Presidente da Itália pede para Renzi adiar renúncia (2)

ROMA, 05 DEZ (ANSA) - O presidente da Itália, Sergio Mattarella, pediu nesta segunda-feira (5) para o primeiro-ministro Matteo Renzi adiar sua renúncia até a aprovação da lei orçamentária de 2017.   

Os dois se reuniram por aproximadamente meia hora no Palácio do Quirinale, sede da Presidência da República, em Roma. Segundo Mattarella, é preciso "terminar o processo parlamentar para a aprovação da lei orçamentária".   

Por isso, "a fim de evitar os riscos" de um "governo provisório", solicitou que Renzi permaneça no cargo até a conclusão da votação. O orçamento da Itália para 2017 já foi aprovado pela Câmara, mas ainda precisa do aval do Senado, onde a base aliada possui uma maioria estreita.   

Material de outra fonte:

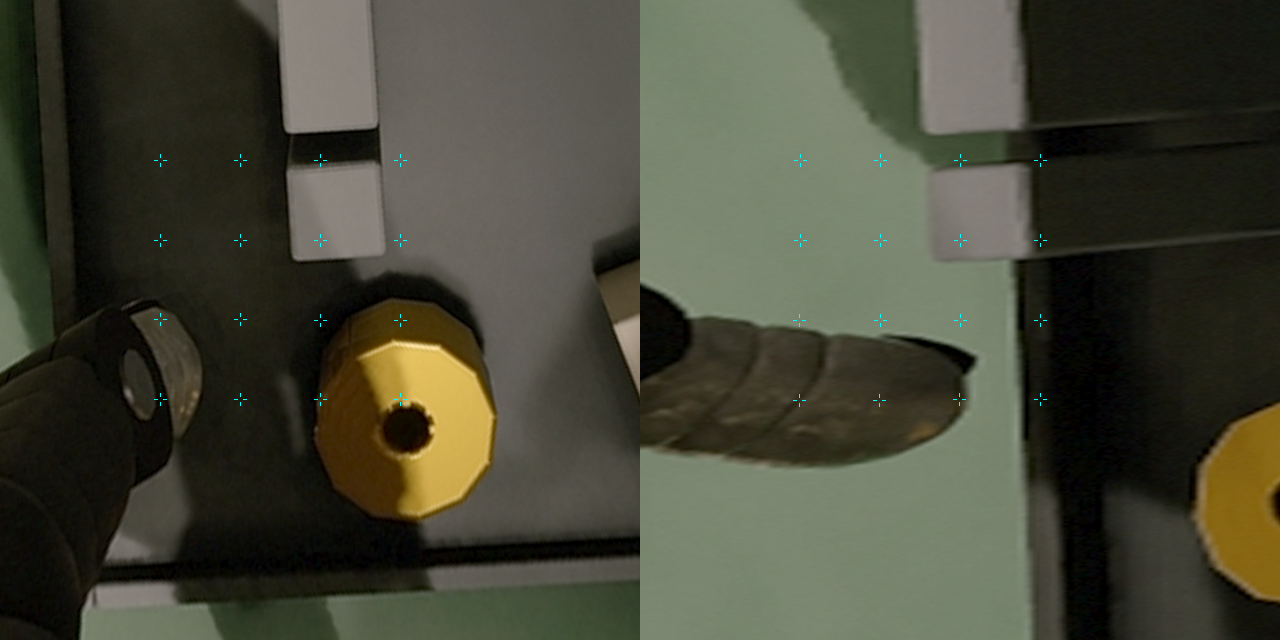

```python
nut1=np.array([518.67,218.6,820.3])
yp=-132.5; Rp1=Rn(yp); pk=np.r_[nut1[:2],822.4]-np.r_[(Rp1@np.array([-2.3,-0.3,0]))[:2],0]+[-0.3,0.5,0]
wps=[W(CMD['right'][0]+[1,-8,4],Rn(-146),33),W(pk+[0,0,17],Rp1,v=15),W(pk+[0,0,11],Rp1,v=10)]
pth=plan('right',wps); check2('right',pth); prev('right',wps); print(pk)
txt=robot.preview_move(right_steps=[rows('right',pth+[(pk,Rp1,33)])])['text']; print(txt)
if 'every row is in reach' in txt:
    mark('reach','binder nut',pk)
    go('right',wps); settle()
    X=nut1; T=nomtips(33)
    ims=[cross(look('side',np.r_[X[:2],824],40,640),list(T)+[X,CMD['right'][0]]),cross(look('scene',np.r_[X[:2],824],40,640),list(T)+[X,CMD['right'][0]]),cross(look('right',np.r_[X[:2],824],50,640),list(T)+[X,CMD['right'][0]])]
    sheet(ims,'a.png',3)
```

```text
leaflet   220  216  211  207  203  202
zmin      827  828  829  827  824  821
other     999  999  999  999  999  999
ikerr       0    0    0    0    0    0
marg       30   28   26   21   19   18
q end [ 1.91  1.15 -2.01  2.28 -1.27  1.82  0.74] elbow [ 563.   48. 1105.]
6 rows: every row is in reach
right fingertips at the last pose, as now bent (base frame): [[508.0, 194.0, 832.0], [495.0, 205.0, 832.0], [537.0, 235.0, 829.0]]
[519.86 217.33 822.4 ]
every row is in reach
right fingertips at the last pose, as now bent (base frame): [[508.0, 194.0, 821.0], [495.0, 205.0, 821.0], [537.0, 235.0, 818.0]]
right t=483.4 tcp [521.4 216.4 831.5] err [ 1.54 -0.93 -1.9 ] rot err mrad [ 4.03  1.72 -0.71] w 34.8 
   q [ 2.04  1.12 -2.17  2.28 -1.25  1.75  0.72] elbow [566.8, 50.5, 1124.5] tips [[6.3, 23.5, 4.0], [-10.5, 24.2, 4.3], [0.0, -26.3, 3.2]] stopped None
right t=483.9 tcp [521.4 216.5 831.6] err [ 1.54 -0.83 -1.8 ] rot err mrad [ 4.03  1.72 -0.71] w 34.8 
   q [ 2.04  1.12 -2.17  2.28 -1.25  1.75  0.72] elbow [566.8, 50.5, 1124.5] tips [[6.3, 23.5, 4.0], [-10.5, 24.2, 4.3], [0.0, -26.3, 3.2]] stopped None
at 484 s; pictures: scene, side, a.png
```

O primeiro-ministro decidiu renunciar após a população rejeitar, por um placar de 60% a 40%, sua reforma constitucional no referendo do último domingo (4). Renzi apostou todo o seu capital político no projeto, que reduzia o tamanho do Senado e promovia uma série de mudanças na Constituição italiana.   

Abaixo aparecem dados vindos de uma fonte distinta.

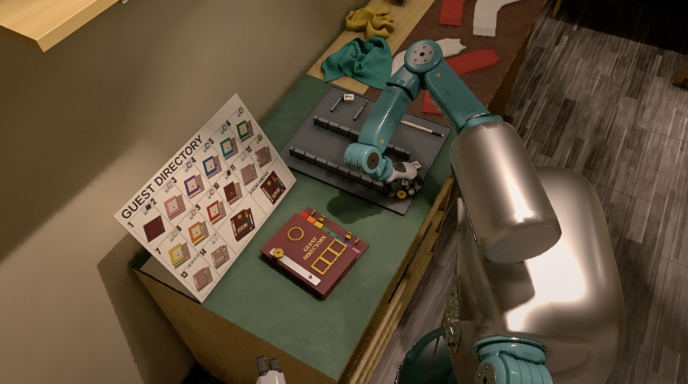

Nesta segunda-feira, o premier reuniu seu gabinete no Palácio Chigi, também em Roma, e agradeceu a seus ministros "pela colaboração e pelo espírito de equipe demonstrado nesses anos de governo. Em seguida, como manda o protocolo, se dirigiu ao Quirinale para entregar a carta de renúncia.   

Nesses casos, a decisão final é sempre do presidente da República, que pode aceitar o pedido e iniciar consultas para formar um novo governo, dissolver o Parlamento e convocar eleições ou até mesmo manter o premier para um gabinete de objetivo definido, como a aprovação do orçamento.   

Se essa lei não receber o aval do Congresso até o fim do ano, a Itália pode começar 2017 com suas finanças paralisadas, o que afetaria sua retomada econômica, que já é mais lenta do que o esperado.   

A decisão de segurar Renzi no cargo, ainda que temporariamente, deve irritar parte da oposição, principalmente o antissistema Movimento 5 Estrelas (M5S) e a ultranacionalista Liga Norte, que pedem eleições imediatas. (ANSA)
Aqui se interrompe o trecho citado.